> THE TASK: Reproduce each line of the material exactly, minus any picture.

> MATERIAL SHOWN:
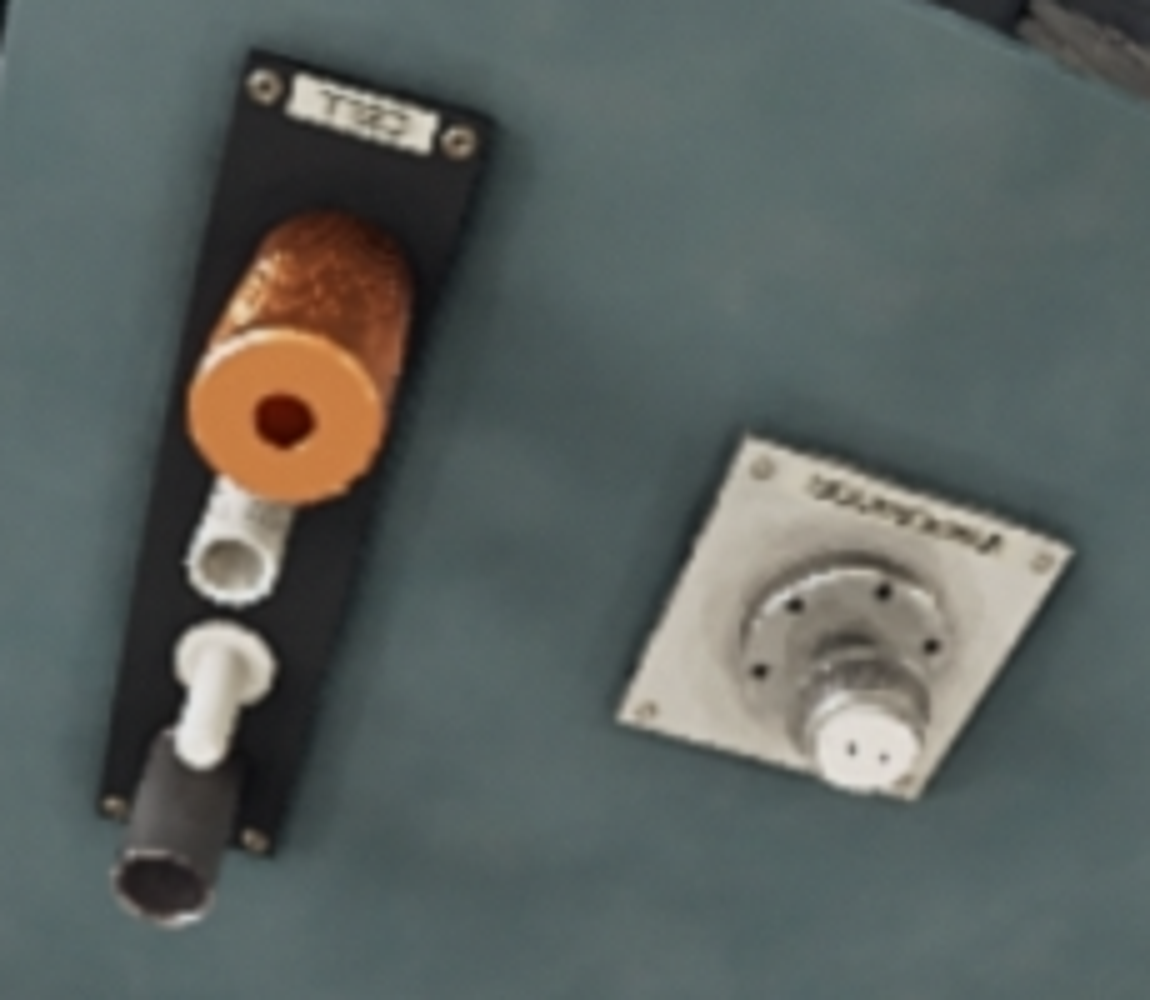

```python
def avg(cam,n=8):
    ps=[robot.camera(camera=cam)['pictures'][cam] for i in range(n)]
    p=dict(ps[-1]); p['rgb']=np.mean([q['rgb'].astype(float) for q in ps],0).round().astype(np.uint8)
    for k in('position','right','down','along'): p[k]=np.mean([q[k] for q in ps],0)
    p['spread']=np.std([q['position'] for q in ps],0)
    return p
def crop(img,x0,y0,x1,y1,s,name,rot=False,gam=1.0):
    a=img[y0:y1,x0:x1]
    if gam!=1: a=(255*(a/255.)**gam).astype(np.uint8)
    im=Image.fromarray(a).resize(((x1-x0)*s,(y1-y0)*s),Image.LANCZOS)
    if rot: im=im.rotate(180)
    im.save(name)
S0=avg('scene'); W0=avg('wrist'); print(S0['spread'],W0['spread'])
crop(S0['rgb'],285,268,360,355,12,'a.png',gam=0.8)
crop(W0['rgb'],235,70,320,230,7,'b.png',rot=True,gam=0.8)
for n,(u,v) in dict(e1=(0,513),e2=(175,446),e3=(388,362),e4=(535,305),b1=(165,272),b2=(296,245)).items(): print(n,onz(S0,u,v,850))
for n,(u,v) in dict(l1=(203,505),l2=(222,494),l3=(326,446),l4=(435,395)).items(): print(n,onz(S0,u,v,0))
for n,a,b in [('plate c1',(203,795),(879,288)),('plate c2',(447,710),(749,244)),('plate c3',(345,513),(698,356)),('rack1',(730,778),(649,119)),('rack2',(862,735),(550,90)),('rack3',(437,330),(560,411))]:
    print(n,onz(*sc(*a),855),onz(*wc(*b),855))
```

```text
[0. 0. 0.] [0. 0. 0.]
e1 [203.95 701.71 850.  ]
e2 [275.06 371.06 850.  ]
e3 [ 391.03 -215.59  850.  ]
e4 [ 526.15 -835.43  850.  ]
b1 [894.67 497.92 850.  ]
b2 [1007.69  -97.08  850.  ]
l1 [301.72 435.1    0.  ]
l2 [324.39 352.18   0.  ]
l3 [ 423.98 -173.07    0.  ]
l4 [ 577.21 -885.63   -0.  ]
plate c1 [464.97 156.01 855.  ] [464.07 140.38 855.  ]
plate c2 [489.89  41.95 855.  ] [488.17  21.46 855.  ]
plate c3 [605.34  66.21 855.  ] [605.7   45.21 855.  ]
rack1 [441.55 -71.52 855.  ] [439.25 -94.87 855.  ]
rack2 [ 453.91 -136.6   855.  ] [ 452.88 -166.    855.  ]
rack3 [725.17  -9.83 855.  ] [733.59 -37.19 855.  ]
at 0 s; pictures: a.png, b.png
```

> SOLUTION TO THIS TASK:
```python
def avg(cam,n=8):
    ps=[robot.camera(camera=cam)['pictures'][cam] for i in range(n)]
    p=dict(ps[-1]); p['rgb']=np.mean([q['rgb'].astype(float) for q in ps],0).round().astype(np.uint8)
    for k in('position','right','down','along'): p[k]=np.mean([q[k] for q in ps],0)
    p['spread']=np.std([q['position'] for q in ps],0)
    return p
def crop(img,x0,y0,x1,y1,s,name,rot=False,gam=1.0):
    a=img[y0:y1,x0:x1]
    if gam!=1: a=(255*(a/255.)**gam).astype(np.uint8)
    im=Image.fromarray(a).resize(((x1-x0)*s,(y1-y0)*s),Image.LANCZOS)
    if rot: im=im.rotate(180)
    im.save(name)
S0=avg('scene'); W0=avg('wrist'); print(S0['spread'],W0['spread'])
crop(S0['rgb'],285,268,360,355,12,'a.png',gam=0.8)
crop(W0['rgb'],235,70,320,230,7,'b.png',rot=True,gam=0.8)
for n,(u,v) in dict(e1=(0,513),e2=(175,446),e3=(388,362),e4=(535,305),b1=(165,272),b2=(296,245)).items(): print(n,onz(S0,u,v,850))
for n,(u,v) in dict(l1=(203,505),l2=(222,494),l3=(326,446),l4=(435,395)).items(): print(n,onz(S0,u,v,0))
for n,a,b in [('plate c1',(203,795),(879,288)),('plate c2',(447,710),(749,244)),('plate c3',(345,513),(698,356)),('rack1',(730,778),(649,119)),('rack2',(862,735),(550,90)),('rack3',(437,330),(560,411))]:
    print(n,onz(*sc(*a),855),onz(*wc(*b),855))
```

```text
[0. 0. 0.] [0. 0. 0.]
e1 [203.95 701.71 850.  ]
e2 [275.06 371.06 850.  ]
e3 [ 391.03 -215.59  850.  ]
e4 [ 526.15 -835.43  850.  ]
b1 [894.67 497.92 850.  ]
b2 [1007.69  -97.08  850.  ]
l1 [301.72 435.1    0.  ]
l2 [324.39 352.18   0.  ]
l3 [ 423.98 -173.07    0.  ]
l4 [ 577.21 -885.63   -0.  ]
plate c1 [464.97 156.01 855.  ] [464.07 140.38 855.  ]
plate c2 [489.89  41.95 855.  ] [488.17  21.46 855.  ]
plate c3 [605.34  66.21 855.  ] [605.7   45.21 855.  ]
rack1 [441.55 -71.52 855.  ] [439.25 -94.87 855.  ]
rack2 [ 453.91 -136.6   855.  ] [ 452.88 -166.    855.  ]
rack3 [725.17  -9.83 855.  ] [733.59 -37.19 855.  ]
at 0 s; pictures: a.png, b.png
```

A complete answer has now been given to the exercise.